Finally, I went indoors, returning for another look a quarter of an hour later. The light had still not returned. Later still, the sky did grow a bit overcast, and many patches of stars dimmed or vanished altogether, but I never saw the bright light again. Now I'm no longer sure if what I saw was in fact Venus, or some strange celestial phenomenon. The conjunction of the three is to be repeated tonight, not long after sunset, with the moon even closer to the two planets than it was last night. I'll try to remember to go out on time. If what I saw last night was Venus, it was brighter than I can recall ever having seen it. The sight tonight ought to be quite splendid.
It is pleasantly cool this morning, and I hear the sound of lawn sprinklers up the block, and the chirping of the morning birds. The sky remains slightly hazed, but only enough to soften the first rays of the rising sun that are now burnishing the tops of the pines.
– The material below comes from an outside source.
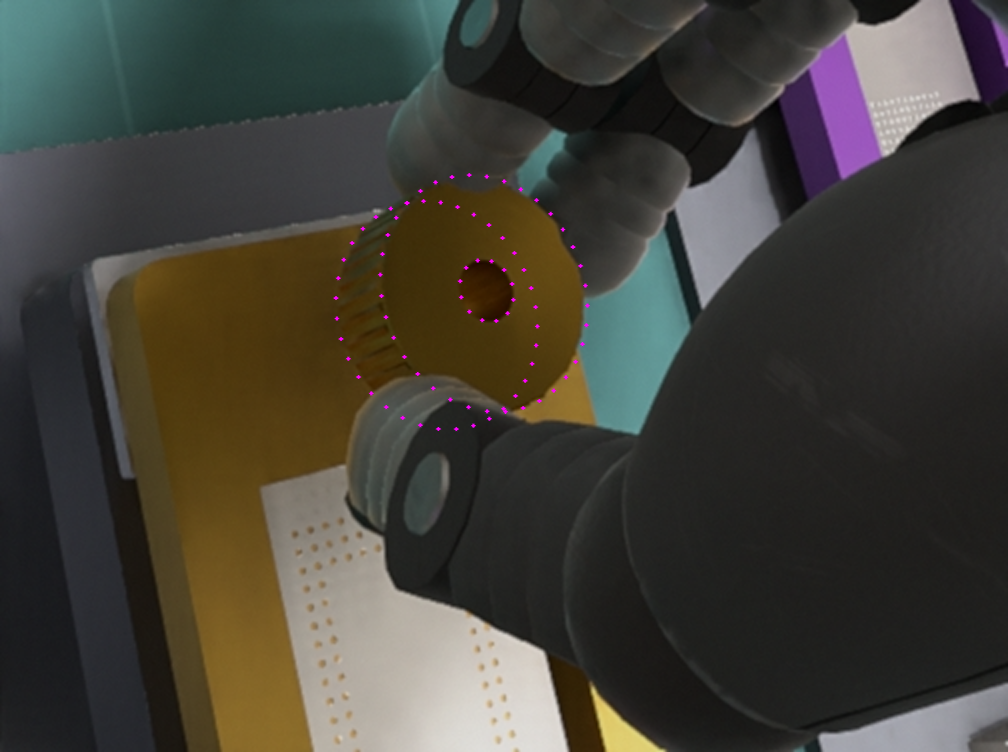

The air, alas, still smells of gardenias, but I see that several of them are rapidly turning brown. A few even slightly cooler days, and the end of the gardenia season, will be nice. Unfortunately, my spider is still missing. I had hoped that it might emerge from some hiding place, but it appears to be gone forever. I'll miss my tiny arachnid companion.
Here's something (unearthed by scottobear) for any photographers reading: AutoStitch is a fully automatic 2D image stitching application, not yet commercially available, but a free demo version is available from their site. The examples in their panorama gallery are impressive.